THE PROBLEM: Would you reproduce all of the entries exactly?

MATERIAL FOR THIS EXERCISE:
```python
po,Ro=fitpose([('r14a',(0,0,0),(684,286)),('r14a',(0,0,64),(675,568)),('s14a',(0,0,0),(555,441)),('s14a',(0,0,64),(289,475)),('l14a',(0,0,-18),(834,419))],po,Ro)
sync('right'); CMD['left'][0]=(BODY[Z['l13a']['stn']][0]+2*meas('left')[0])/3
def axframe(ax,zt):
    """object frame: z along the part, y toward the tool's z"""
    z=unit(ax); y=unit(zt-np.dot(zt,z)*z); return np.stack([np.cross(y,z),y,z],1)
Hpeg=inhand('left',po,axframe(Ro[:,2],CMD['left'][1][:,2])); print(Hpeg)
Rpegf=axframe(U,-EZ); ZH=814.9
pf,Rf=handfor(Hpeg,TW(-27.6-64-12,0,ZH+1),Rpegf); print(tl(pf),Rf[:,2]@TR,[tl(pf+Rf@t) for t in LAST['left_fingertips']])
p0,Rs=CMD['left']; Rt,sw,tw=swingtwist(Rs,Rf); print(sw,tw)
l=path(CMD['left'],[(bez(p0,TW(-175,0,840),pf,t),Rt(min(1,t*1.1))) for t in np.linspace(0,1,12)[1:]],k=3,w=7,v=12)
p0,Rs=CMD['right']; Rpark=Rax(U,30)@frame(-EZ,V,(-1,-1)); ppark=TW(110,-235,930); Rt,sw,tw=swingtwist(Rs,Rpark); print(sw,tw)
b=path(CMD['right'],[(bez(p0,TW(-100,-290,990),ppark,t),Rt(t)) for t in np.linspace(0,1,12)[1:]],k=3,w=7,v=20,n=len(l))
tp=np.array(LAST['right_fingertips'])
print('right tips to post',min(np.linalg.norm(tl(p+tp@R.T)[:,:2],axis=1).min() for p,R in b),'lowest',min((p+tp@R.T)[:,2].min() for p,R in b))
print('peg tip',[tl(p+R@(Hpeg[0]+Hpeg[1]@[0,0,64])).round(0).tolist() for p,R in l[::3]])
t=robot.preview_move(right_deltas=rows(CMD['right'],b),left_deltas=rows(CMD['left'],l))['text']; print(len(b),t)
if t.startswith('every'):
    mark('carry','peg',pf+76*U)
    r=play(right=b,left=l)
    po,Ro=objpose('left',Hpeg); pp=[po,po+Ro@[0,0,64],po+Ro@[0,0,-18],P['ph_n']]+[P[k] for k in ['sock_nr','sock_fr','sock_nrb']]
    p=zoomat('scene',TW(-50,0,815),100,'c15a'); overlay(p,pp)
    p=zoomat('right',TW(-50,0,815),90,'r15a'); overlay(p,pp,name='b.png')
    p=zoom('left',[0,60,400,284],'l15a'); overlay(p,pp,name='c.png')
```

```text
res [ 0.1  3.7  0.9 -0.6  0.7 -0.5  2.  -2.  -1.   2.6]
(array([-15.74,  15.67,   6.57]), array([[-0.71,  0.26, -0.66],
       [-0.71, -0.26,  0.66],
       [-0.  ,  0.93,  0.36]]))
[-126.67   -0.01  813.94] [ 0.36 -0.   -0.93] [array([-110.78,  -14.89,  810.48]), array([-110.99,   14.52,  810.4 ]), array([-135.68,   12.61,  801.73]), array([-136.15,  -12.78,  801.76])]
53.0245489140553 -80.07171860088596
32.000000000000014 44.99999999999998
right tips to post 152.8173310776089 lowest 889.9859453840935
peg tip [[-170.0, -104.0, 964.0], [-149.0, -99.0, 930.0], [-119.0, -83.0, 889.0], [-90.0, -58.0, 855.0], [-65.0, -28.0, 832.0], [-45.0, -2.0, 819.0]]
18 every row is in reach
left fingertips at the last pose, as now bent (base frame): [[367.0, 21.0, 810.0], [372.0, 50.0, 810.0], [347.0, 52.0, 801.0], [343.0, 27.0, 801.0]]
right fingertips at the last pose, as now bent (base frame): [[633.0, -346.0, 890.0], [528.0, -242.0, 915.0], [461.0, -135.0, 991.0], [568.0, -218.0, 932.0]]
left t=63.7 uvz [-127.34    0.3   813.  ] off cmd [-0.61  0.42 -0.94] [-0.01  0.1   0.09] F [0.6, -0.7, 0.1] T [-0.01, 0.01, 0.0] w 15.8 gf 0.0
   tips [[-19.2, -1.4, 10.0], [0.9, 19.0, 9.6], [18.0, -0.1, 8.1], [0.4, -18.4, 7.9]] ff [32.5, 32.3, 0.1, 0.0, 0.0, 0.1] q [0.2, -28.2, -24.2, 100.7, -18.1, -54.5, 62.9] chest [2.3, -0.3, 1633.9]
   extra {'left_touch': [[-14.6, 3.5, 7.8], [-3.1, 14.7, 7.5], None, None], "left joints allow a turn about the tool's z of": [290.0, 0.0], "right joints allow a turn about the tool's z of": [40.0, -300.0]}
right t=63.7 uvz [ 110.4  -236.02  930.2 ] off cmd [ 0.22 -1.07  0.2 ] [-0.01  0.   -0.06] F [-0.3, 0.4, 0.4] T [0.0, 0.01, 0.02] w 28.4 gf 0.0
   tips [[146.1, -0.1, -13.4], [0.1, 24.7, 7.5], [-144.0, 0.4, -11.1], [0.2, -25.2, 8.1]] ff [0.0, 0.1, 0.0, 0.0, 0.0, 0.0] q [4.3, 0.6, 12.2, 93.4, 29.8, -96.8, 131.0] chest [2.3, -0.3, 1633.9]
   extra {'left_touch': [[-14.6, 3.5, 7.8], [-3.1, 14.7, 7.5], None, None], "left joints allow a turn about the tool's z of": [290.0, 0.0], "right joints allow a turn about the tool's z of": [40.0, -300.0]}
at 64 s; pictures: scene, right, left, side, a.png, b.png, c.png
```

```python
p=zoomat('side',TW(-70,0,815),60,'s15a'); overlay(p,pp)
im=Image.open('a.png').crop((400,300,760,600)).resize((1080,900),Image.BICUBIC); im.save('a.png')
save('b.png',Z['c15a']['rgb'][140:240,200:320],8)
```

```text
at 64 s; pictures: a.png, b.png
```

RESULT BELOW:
```python
po,Ro=fitpose([('r14a',(0,0,0),(684,286)),('r14a',(0,0,64),(675,568)),('s14a',(0,0,0),(555,441)),('s14a',(0,0,64),(289,475)),('l14a',(0,0,-18),(834,419))],po,Ro)
sync('right'); CMD['left'][0]=(BODY[Z['l13a']['stn']][0]+2*meas('left')[0])/3
def axframe(ax,zt):
    """object frame: z along the part, y toward the tool's z"""
    z=unit(ax); y=unit(zt-np.dot(zt,z)*z); return np.stack([np.cross(y,z),y,z],1)
Hpeg=inhand('left',po,axframe(Ro[:,2],CMD['left'][1][:,2])); print(Hpeg)
Rpegf=axframe(U,-EZ); ZH=814.9
pf,Rf=handfor(Hpeg,TW(-27.6-64-12,0,ZH+1),Rpegf); print(tl(pf),Rf[:,2]@TR,[tl(pf+Rf@t) for t in LAST['left_fingertips']])
p0,Rs=CMD['left']; Rt,sw,tw=swingtwist(Rs,Rf); print(sw,tw)
l=path(CMD['left'],[(bez(p0,TW(-175,0,840),pf,t),Rt(min(1,t*1.1))) for t in np.linspace(0,1,12)[1:]],k=3,w=7,v=12)
p0,Rs=CMD['right']; Rpark=Rax(U,30)@frame(-EZ,V,(-1,-1)); ppark=TW(110,-235,930); Rt,sw,tw=swingtwist(Rs,Rpark); print(sw,tw)
b=path(CMD['right'],[(bez(p0,TW(-100,-290,990),ppark,t),Rt(t)) for t in np.linspace(0,1,12)[1:]],k=3,w=7,v=20,n=len(l))
tp=np.array(LAST['right_fingertips'])
print('right tips to post',min(np.linalg.norm(tl(p+tp@R.T)[:,:2],axis=1).min() for p,R in b),'lowest',min((p+tp@R.T)[:,2].min() for p,R in b))
print('peg tip',[tl(p+R@(Hpeg[0]+Hpeg[1]@[0,0,64])).round(0).tolist() for p,R in l[::3]])
t=robot.preview_move(right_deltas=rows(CMD['right'],b),left_deltas=rows(CMD['left'],l))['text']; print(len(b),t)
if t.startswith('every'):
    mark('carry','peg',pf+76*U)
    r=play(right=b,left=l)
    po,Ro=objpose('left',Hpeg); pp=[po,po+Ro@[0,0,64],po+Ro@[0,0,-18],P['ph_n']]+[P[k] for k in ['sock_nr','sock_fr','sock_nrb']]
    p=zoomat('scene',TW(-50,0,815),100,'c15a'); overlay(p,pp)
    p=zoomat('right',TW(-50,0,815),90,'r15a'); overlay(p,pp,name='b.png')
    p=zoom('left',[0,60,400,284],'l15a'); overlay(p,pp,name='c.png')
```

```text
res [ 0.1  3.7  0.9 -0.6  0.7 -0.5  2.  -2.  -1.   2.6]
(array([-15.74,  15.67,   6.57]), array([[-0.71,  0.26, -0.66],
       [-0.71, -0.26,  0.66],
       [-0.  ,  0.93,  0.36]]))
[-126.67   -0.01  813.94] [ 0.36 -0.   -0.93] [array([-110.78,  -14.89,  810.48]), array([-110.99,   14.52,  810.4 ]), array([-135.68,   12.61,  801.73]), array([-136.15,  -12.78,  801.76])]
53.0245489140553 -80.07171860088596
32.000000000000014 44.99999999999998
right tips to post 152.8173310776089 lowest 889.9859453840935
peg tip [[-170.0, -104.0, 964.0], [-149.0, -99.0, 930.0], [-119.0, -83.0, 889.0], [-90.0, -58.0, 855.0], [-65.0, -28.0, 832.0], [-45.0, -2.0, 819.0]]
18 every row is in reach
left fingertips at the last pose, as now bent (base frame): [[367.0, 21.0, 810.0], [372.0, 50.0, 810.0], [347.0, 52.0, 801.0], [343.0, 27.0, 801.0]]
right fingertips at the last pose, as now bent (base frame): [[633.0, -346.0, 890.0], [528.0, -242.0, 915.0], [461.0, -135.0, 991.0], [568.0, -218.0, 932.0]]
left t=63.7 uvz [-127.34    0.3   813.  ] off cmd [-0.61  0.42 -0.94] [-0.01  0.1   0.09] F [0.6, -0.7, 0.1] T [-0.01, 0.01, 0.0] w 15.8 gf 0.0
   tips [[-19.2, -1.4, 10.0], [0.9, 19.0, 9.6], [18.0, -0.1, 8.1], [0.4, -18.4, 7.9]] ff [32.5, 32.3, 0.1, 0.0, 0.0, 0.1] q [0.2, -28.2, -24.2, 100.7, -18.1, -54.5, 62.9] chest [2.3, -0.3, 1633.9]
   extra {'left_touch': [[-14.6, 3.5, 7.8], [-3.1, 14.7, 7.5], None, None], "left joints allow a turn about the tool's z of": [290.0, 0.0], "right joints allow a turn about the tool's z of": [40.0, -300.0]}
right t=63.7 uvz [ 110.4  -236.02  930.2 ] off cmd [ 0.22 -1.07  0.2 ] [-0.01  0.   -0.06] F [-0.3, 0.4, 0.4] T [0.0, 0.01, 0.02] w 28.4 gf 0.0
   tips [[146.1, -0.1, -13.4], [0.1, 24.7, 7.5], [-144.0, 0.4, -11.1], [0.2, -25.2, 8.1]] ff [0.0, 0.1, 0.0, 0.0, 0.0, 0.0] q [4.3, 0.6, 12.2, 93.4, 29.8, -96.8, 131.0] chest [2.3, -0.3, 1633.9]
   extra {'left_touch': [[-14.6, 3.5, 7.8], [-3.1, 14.7, 7.5], None, None], "left joints allow a turn about the tool's z of": [290.0, 0.0], "right joints allow a turn about the tool's z of": [40.0, -300.0]}
at 64 s; pictures: scene, right, left, side, a.png, b.png, c.png
```

```python
p=zoomat('side',TW(-70,0,815),60,'s15a'); overlay(p,pp)
im=Image.open('a.png').crop((400,300,760,600)).resize((1080,900),Image.BICUBIC); im.save('a.png')
save('b.png',Z['c15a']['rgb'][140:240,200:320],8)
```

```text
at 64 s; pictures: a.png, b.png
```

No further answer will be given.